Several factors have come together to make Teleperformance a regional and global leader in outsourced omnichannel customer experience management. The company has tremendous brand strength, boasting over 58,000 employees across 11 countries. The talented and stable professional team is bolstered by a highly qualified and seasoned management, robust technology systems, and strategic excellence.
Teleperformance's quality services are the result of internal control systems including TOPS (Teleperformance Operational Processes and Standards) and BEST (Baseline Enterprise Standard for Teleperformance), and compliance with business and management standards such as COPC (Customer Operations Performance Centers) and ISO 9001. Standardization of procedures enable Teleperformance to make its global network internally consistent, while providing greater control over its operations.
"Teleperformance's offering is based on high-performance technology characterized by integrated networks and excellence in terms of HR management and security standards," Gonzalez said. "The company has developed Teleperformance Client, a multichannel platform with the necessary requirements to deliver a seamless experience to customers. All of the channel platforms are integrated with their own workforce management system, guaranteeing high performance and quality."
Security is another strong area for the company. Teleperformance uses best practices to block the introduction of malware, protect personal data, and detect and prevent intrusions. Proprietary tools such as TP SECURITY and TP POLICY allow for close monitoring of agent transactions and ensure regulatory compliance. These are critical service expectation parameters considering Teleperformance has one of the most diversified portfolios in the industry that includes financial services, technology, telecom, Internet and pay TV, healthcare, insurance, energy, and media.

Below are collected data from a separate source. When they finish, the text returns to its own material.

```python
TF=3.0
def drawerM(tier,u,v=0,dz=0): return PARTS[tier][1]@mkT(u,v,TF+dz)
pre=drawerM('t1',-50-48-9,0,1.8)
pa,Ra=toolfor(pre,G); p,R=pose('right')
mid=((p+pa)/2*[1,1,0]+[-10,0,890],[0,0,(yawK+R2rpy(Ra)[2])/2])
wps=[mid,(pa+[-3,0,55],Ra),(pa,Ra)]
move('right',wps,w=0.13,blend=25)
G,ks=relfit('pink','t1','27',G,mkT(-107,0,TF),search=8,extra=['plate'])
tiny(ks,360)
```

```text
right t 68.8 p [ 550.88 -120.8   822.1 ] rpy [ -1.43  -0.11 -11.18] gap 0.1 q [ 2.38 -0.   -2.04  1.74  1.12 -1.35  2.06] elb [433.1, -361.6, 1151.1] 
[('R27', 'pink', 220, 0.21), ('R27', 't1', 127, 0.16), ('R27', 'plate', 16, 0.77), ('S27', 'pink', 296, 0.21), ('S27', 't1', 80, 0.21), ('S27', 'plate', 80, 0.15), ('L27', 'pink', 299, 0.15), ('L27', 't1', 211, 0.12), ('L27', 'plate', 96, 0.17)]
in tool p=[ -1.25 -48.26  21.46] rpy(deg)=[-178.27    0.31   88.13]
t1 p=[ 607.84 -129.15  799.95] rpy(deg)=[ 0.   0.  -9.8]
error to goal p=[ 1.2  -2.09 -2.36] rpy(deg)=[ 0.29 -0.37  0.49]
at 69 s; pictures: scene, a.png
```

"Teleperformance currently attends to several larger US firms from its delivery centers in Latin America, and its volume of services has significantly increased; in 2015, the company was the nearshoring market leader with a 17 percent share and nearly double the revenues of its closest competitor," Gonzalez said. "The company is expected to maintain its forward momentum, driven by customer loyalty. As of 31 December 2015, the average length of a customer relationship was between 10 and 12 years."